How To Use HR As A Competitive Advantage

by | April 15, 2014

Blog written by Trevor Norcross, Integrated Rewards.


I always seem to see a few articles that question the effectiveness of Human Resource functions. These articles often take the position that HR does not add value or drive business results. At the same time I see posts from HR practitioner asking how to get a seat at the table. If you have to ask for a seat at the table you have not proven your ability to operate at that level. As with any function, HR has significant business impact and can add strategic value to the business. So how do you, as a business leader, make sure your company is getting the most out of HR?

It starts at the top

First, the leadership team has to understand the value strategic HR can provide. If they do not they will likely not invest the time or resources to identify the right employees/partners to get the most out of the function. If the leadership team believes HR is an administrative compliance orientated function that is what they will hire. This is not an issue with HR as a discipline, it is an issue with the expectation.

It’s all about the workforce strategy

It’s easy to find a search firm that will find candidates, a compensation consultant to design a sales commission plan, or a trainer to deliver a training program, but if you don’t have a workforce strategy you won’t be able to take full advantage of their capabilities.

A workforce strategy takes into account your specific industry, business model, product lifecycle, go-to market strategy, competitive advantage and just as important your leadership, leadership style, desired culture, values, and much more. This is the best way an HR team or consultant can design and help you implement programs that will really drive the results of your company. Without this, an HR team or consultant can design and implement programs that will help but it may only get you to a 4-5 on an exponential scale to 10. Getting to a 9-10 on this scale is like Finance working with a tax consultant who identifies a tax strategy that saves you hundreds of thousands/millions of dollars because they understand your business model and financial structure. With a workforce strategy you will be hiring employees that fit your culture, are motivated by your performance management and reward programs, get the most out of your training and development approach, most importantly fit in so your company has more time to focus on its customers.

What does this look like?

If you have a workforce strategy in place your talent acquisition resource will not only know what skills you are looking for but also what type of personality is best suited to succeed in your culture. This will reduce the number of times you hire someone with the right skills but wrong fit. Having the wrong person can lead to disruption with the rest of your team and sidetrack them with interpersonal issues. If you want to build a culture that relies on teamwork and collaboration your talent acquisition resource will know not to present a candidate that operates as a “lone wolf” even if their skills are a fit.

Your total rewards team will be able to design rewards strategies and performance management programs that are aligned with and support your workforce strategy and culture. There is not one way to design rewards programs so it is very important to understand the culture you are looking to support. If you want to build a culture that relies on teamwork and collaboration you will be best served by programs that are less reliant on individual rewards and more reliant of team based rewards.
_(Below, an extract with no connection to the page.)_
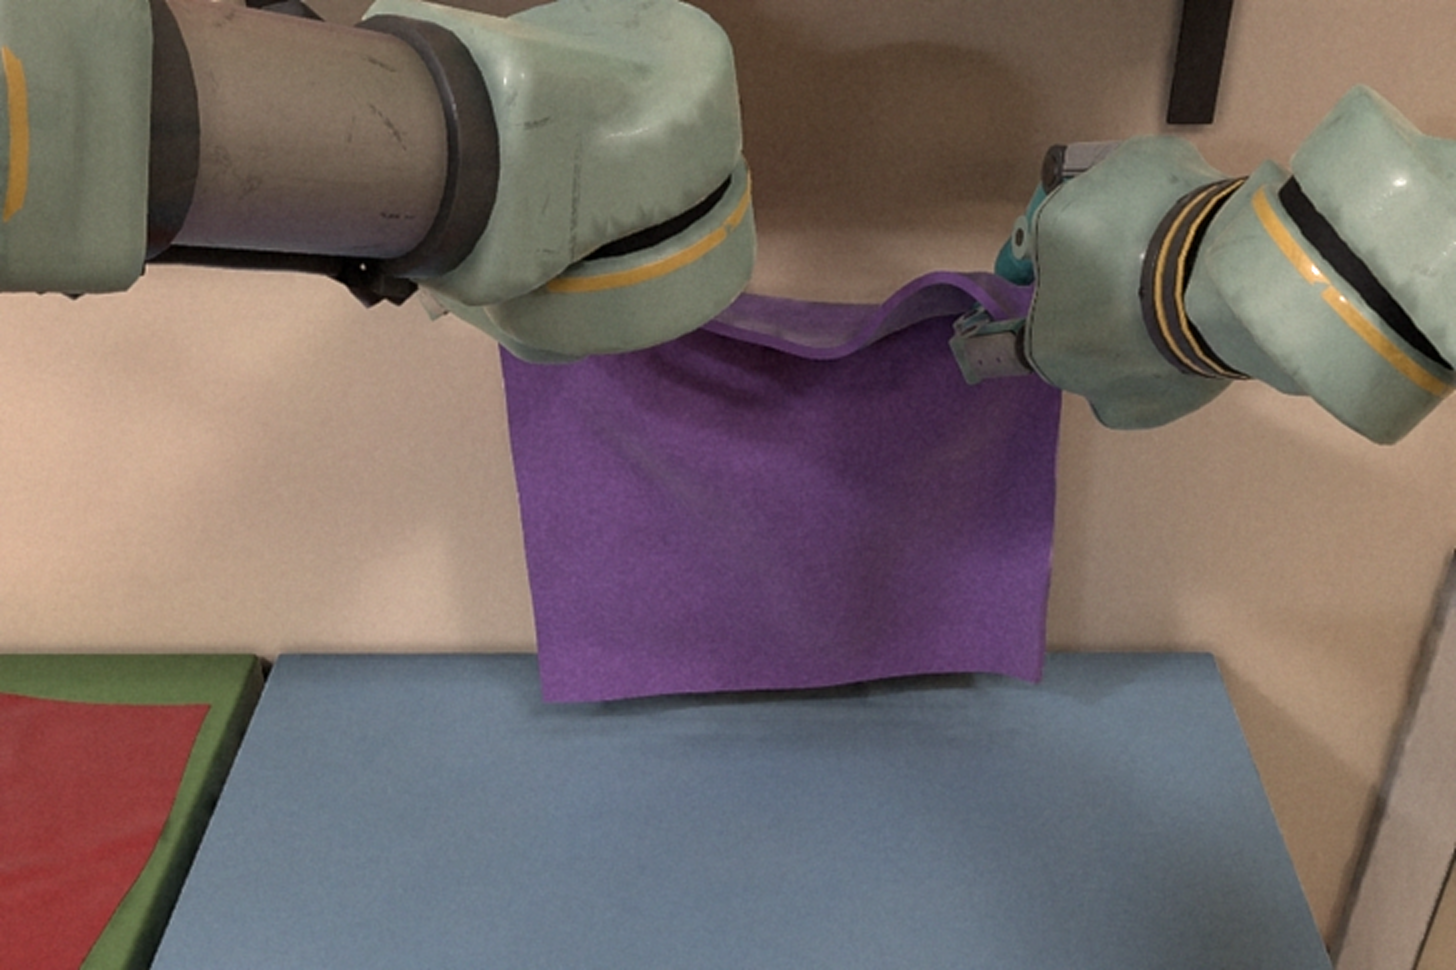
Your training and development programs can be designed to support your workforce strategy as well. This could be incorporated into the type of training by supporting team based learning with collaborative learning exercises and programs that develop these skills. In short, you can develop a holistic approach that is authentically aligned with your companies goals and culture and not just a patchwork of conflicting programs that work against each other.

Designing HR programs takes skill but it is not the difficult part. The difference between effective strategically aligned HR programs that leads to a competitive advantage and HR programs that are a patchwork of programs is whether there is a workforce strategy to align with.

What do you think? Can the biggest expense/investment in most companies be fully optimized without a workforce strategy?

About Trevor Norcross, President, Integrated Rewards Consulting Group

Trevor Norcross is founder and President of Integrated Rewards Consulting Group, providing global rewards consulting services to a wide variety of industries and non-profit organizations. He was a leading contributor for two granted patents with a third patent pending. He is passionate about the impact rewards can have on business success and believes in providing innovative solutions designed specifically for each company.